Know Your Farmers Market Shopper

By Colleen Donovan, WSU Small Farms Program
Updated: 9-23-2016

Farmers markets in Washington State report an average of around 1,400 shoppers per market day and 36,000 for the 2015 season. Of course, the range of shoppers varies widely by market, location, number of market days, market age, and size. The largest markets report nearly 9,000 shoppers on a typical day and over 454,000 for the season. Collectively, WSFMA member markets reported 3.4 million shoppers in 2015. What do we know about our farmers market shoppers?

Shoppers today have more choices than ever on how to buy local and organic food. In 2015, 41% of Washington farmers markets thought the number of shoppers stayed “about the same,” while 36% thought there were “more” or “significantly more” shoppers. Almost a quarter of markets reported having fewer shoppers.

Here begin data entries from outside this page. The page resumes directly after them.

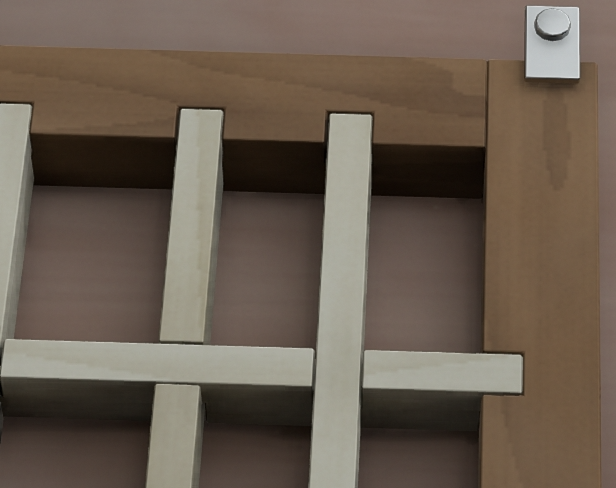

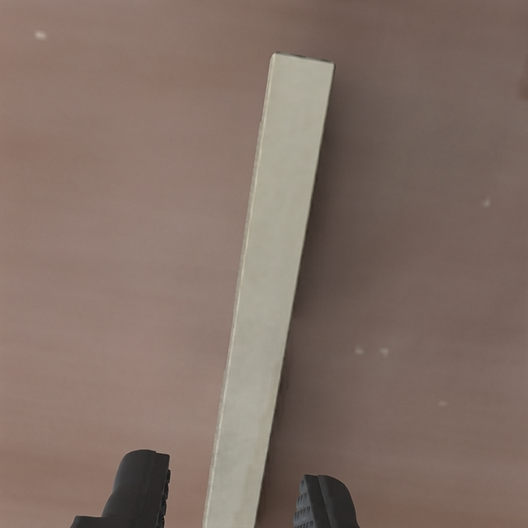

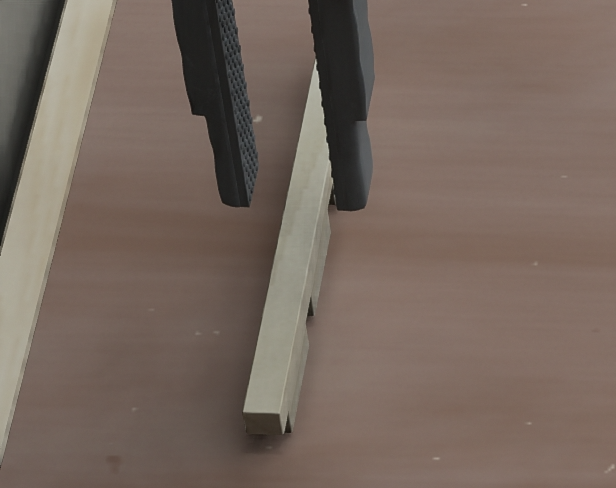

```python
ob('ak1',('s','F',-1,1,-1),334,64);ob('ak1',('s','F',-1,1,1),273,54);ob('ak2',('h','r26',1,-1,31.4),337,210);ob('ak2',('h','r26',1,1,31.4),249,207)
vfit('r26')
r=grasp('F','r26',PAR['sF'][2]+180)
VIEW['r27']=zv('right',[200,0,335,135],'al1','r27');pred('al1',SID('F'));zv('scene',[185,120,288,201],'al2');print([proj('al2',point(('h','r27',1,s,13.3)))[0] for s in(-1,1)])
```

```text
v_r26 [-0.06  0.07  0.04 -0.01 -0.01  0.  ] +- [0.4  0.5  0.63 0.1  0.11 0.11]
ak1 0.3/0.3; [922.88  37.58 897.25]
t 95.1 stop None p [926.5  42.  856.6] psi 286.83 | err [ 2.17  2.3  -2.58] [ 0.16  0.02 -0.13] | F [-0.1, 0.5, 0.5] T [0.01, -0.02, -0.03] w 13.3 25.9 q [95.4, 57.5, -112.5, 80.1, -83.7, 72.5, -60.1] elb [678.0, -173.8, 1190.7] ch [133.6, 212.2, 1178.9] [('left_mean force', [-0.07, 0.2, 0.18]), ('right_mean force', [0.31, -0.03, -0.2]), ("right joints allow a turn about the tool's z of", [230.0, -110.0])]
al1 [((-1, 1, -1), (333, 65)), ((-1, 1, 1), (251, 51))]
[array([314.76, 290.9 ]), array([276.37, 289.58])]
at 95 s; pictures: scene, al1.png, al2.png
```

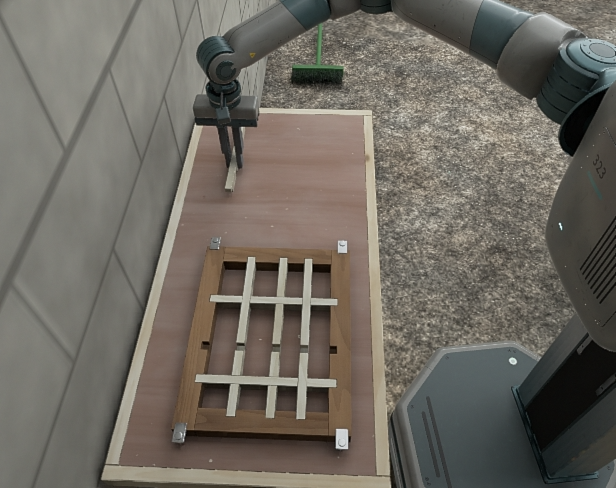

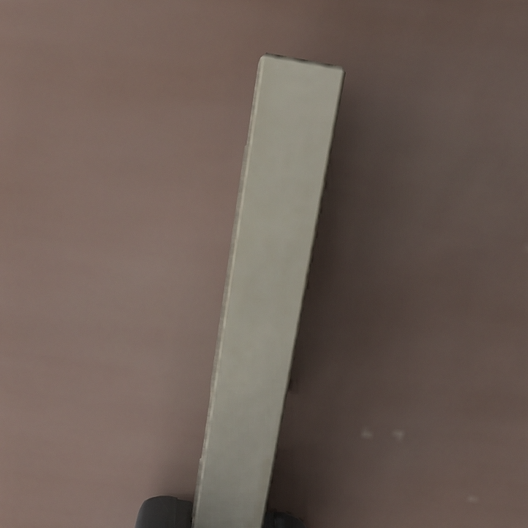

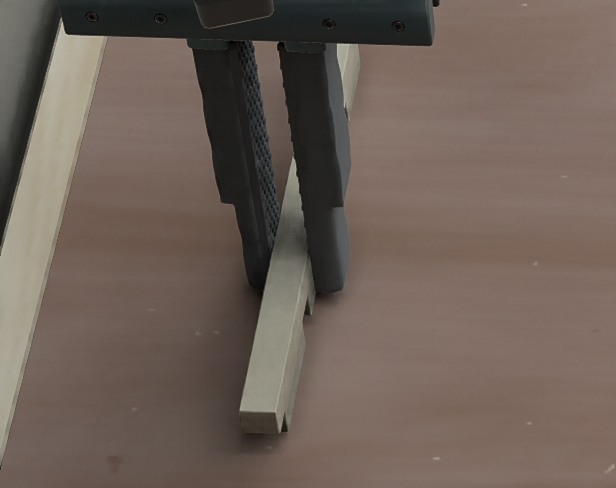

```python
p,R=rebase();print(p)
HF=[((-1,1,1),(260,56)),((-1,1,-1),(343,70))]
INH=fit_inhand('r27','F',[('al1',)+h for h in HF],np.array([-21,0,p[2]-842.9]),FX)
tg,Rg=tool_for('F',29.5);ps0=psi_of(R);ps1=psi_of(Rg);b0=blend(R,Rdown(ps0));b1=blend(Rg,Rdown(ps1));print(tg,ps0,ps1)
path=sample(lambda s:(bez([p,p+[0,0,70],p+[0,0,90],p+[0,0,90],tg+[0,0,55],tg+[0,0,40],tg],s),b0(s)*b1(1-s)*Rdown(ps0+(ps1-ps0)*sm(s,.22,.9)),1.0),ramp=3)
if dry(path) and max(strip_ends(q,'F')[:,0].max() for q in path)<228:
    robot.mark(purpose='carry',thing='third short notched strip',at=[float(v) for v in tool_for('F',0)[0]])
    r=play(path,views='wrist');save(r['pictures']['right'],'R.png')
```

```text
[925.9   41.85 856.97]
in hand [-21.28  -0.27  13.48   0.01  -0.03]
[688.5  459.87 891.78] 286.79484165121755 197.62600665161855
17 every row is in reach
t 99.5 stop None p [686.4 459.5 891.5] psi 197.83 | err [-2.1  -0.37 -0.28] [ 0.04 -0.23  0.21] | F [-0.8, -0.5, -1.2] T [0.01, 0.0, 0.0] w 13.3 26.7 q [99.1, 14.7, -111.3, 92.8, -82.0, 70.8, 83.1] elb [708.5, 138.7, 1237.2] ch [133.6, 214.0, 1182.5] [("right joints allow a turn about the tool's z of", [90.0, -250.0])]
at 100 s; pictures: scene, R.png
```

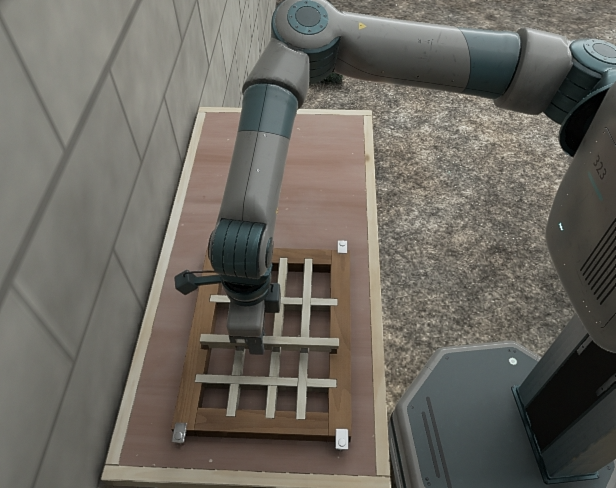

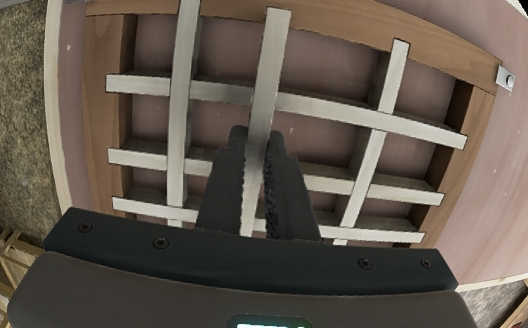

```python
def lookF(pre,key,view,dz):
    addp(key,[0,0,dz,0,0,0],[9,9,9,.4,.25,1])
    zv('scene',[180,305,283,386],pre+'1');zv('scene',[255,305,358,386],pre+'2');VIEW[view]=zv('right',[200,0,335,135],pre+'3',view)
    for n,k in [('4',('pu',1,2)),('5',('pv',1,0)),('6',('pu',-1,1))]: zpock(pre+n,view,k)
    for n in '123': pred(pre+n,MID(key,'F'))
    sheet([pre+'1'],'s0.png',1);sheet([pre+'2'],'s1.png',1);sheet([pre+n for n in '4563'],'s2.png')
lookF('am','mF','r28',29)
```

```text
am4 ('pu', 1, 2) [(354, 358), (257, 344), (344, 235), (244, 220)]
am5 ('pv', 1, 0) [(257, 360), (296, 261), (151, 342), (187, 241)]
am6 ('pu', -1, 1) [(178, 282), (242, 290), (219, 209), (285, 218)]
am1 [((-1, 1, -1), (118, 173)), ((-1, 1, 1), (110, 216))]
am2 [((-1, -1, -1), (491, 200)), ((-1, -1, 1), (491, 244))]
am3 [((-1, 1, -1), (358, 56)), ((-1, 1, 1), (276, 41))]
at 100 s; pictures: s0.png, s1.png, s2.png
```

shoppersWe can think of two main types of farmers market shoppers: core shoppers and occasional shoppers. “Core” farmers market shoppers spend at least $20.00 and come once a month or more. These are people who make an effort to come even when the weather is bad, and self-identify with “their” farmers market. Occasional shoppers enjoy the market and may bring out of town visitors, but don’t make a point of going on a regular basis, and don’t do any serious shopping. Given farmers markets’ meager marketing budgets, it is usually more cost effective and efficient to focus on core farmers market shoppers.

Overall, the shopper base supporting farmers markets is diversifying and reflective of the local community. 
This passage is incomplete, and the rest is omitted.